This year’s international landscape workshop LandWorks was held among the ruins and abandoned spaces of a military base on the island of Caprera. Now in its third year, the project is driven and promoted by the local authorities, including the Ente Parco, Comune della Maddalena, Regione Sardegna and Ente Foreste, with the aim of inspiring ideas for new uses and the conversion of these abandoned locations.
Although recently much used and abused on the Venetian university scene, the expression “theatres of war” does seem to fit this year’s workshop, plunged into what remains of a now-dormant military life. Set against the backdrop of a marine landscape that is all too popular for its beautiful coastlines (it is, after all, the Maddalena Archipelago), it remains dotted with the powerful signs of attack and defence structures linked to a totally different philosophy.

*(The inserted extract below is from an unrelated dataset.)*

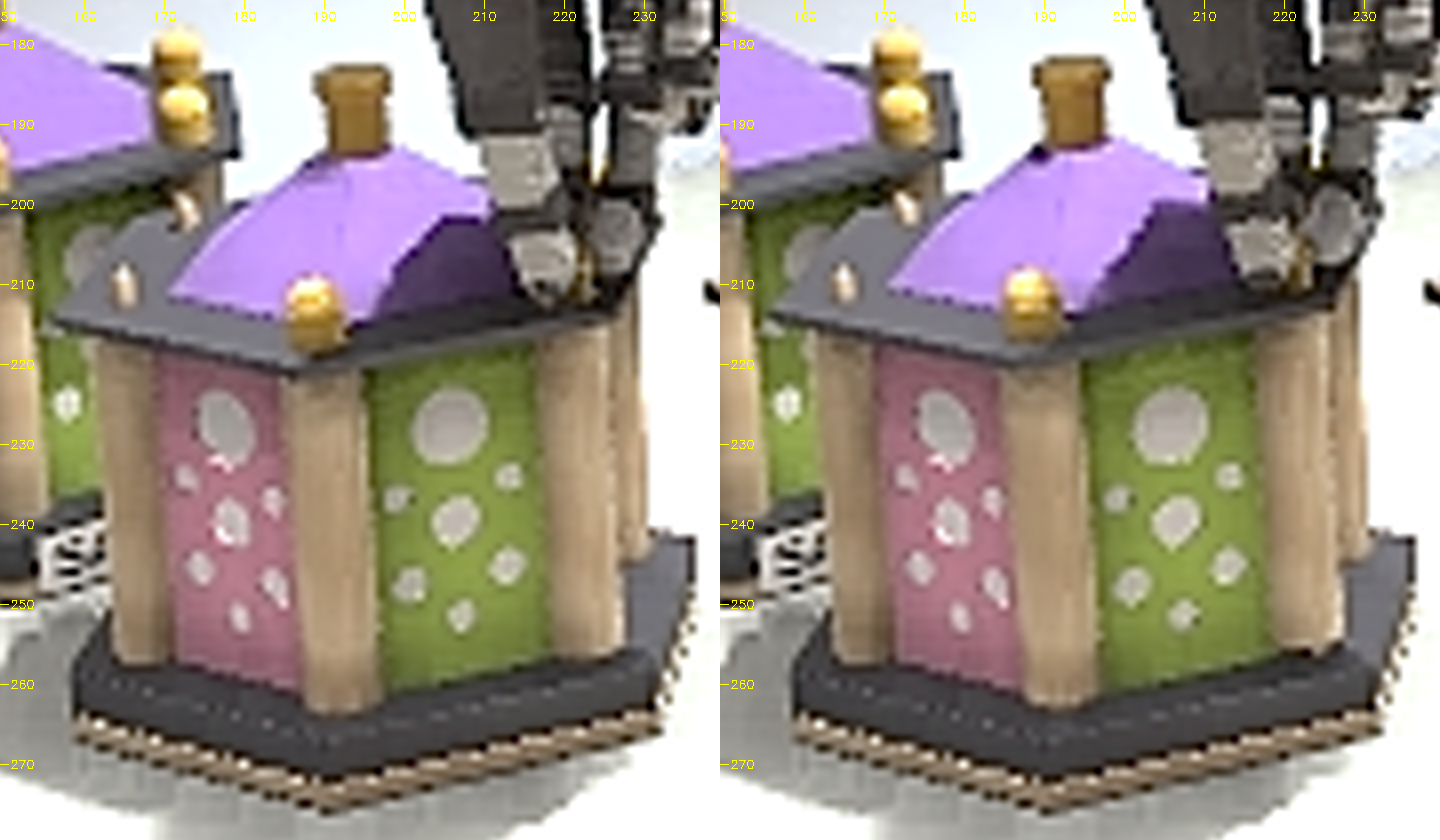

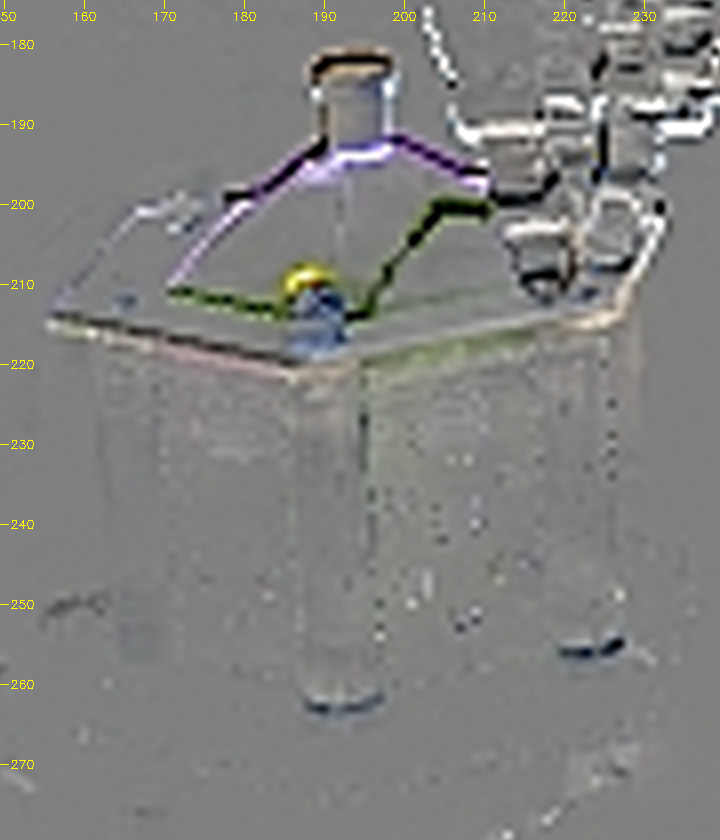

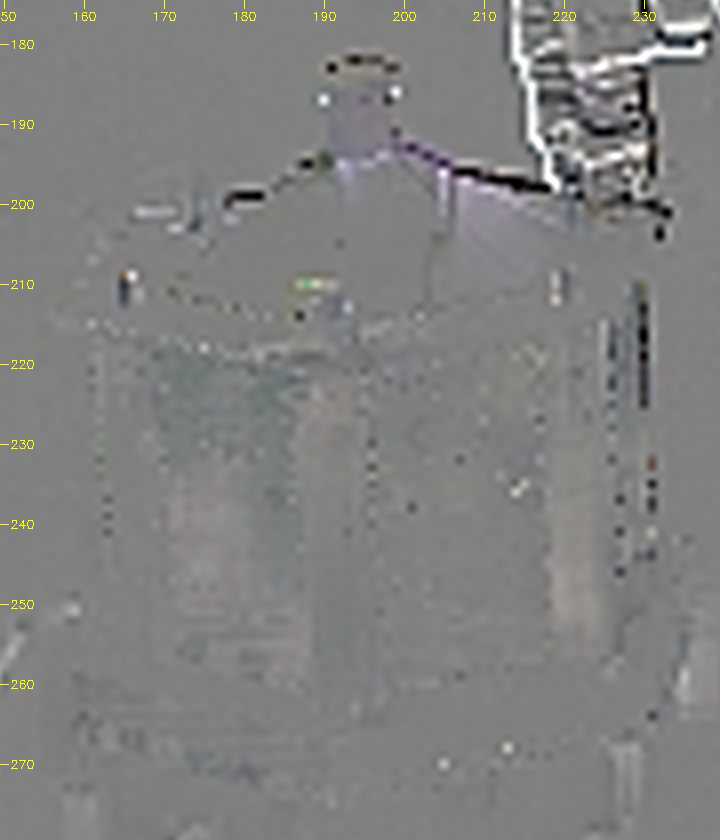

This changing context calls for the projection of a different future awareness of the Mediterranean landscape, one that previously had its own “theatre”, triangulations and places of refuge, and one that impressed its own mentality and laws on the social framework of the local communities. Today, what remains are crumbling constructions, stones, rubble and iron worn away by the sea salt, all mixed with intensely fragrant vegetation, the erosive action of the ever-present and relentless wind and a hugely inviting sea.

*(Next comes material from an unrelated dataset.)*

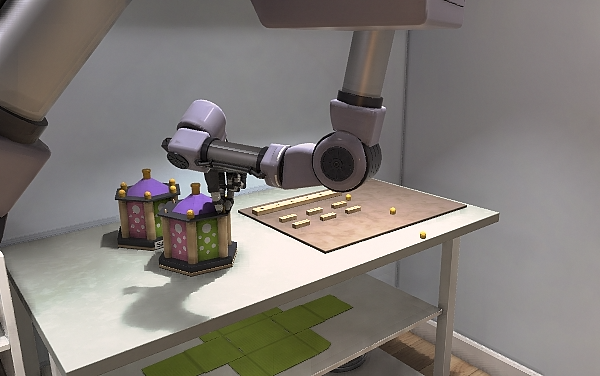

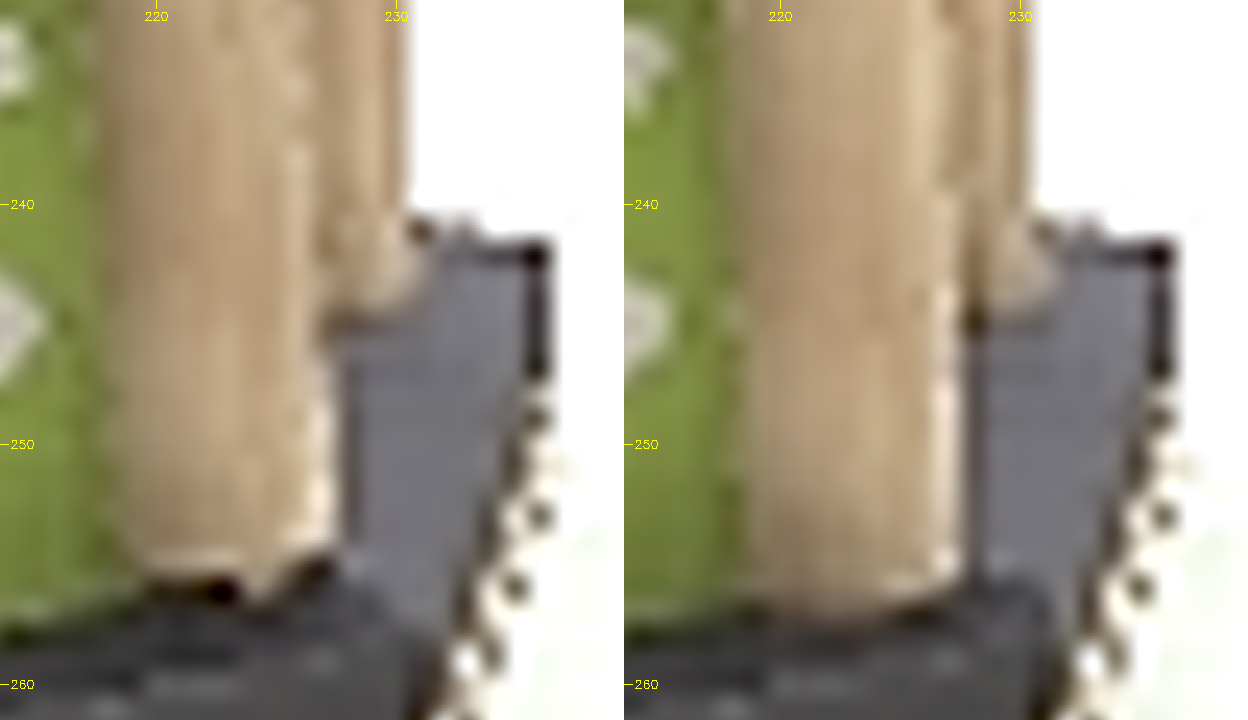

It started with a piece of woollen cloth, a long blanket on which red thread was employed to tell a story in homage to Maria Lai, an artist who died recently, and express the roots of this land. Red embroidery on the walls of an abandoned fort narrates a story in many languages, a meditation on the landscape that adopted needle and thread rather than rake and spade but which still successfully forged a link between the history of a land and the landscapes that are its tangible expression. Sue Anne Ware and Gabriella Trovato had the job of guiding this group of landscape embroiderers.
In different ways and in a dune habitat, the group coordinated by Carlo Scoccianti produced a work that reflects on the interaction between humans and natural processes.
Punta Rossa, a narrow strip of rock covered with the installations of the abandoned military base, became a rich microcosm in a composite and narrative work placed here by the group led by Craig Verzone. Crossing the back of this petrified cetacean, strewn with the trenches and platforms of cannons that are no more, you come across 18 installations that describe the many ways people can coexist with these ruins and discover languages that unveil their presence on the landscape.
Deserted houses and stores on the water’s edge were brought to life by expressive figures created by Roberto Zancan’s group, intimate apparitions that appear suddenly along the way of those lost in the blinding light of the outdoor spaces. It is the wind that fills the sails arranged on the quay and moves tiny white ribbons hanging from a mesh of taut threads.
The Landworks Sardinia 2013 workshop was led by a technical committee composed of Stefan Tischer and Annacaterina Piras, in collaboration with DADU-Università di Sassari and the Master in Mediterranean Landscape Urbanism.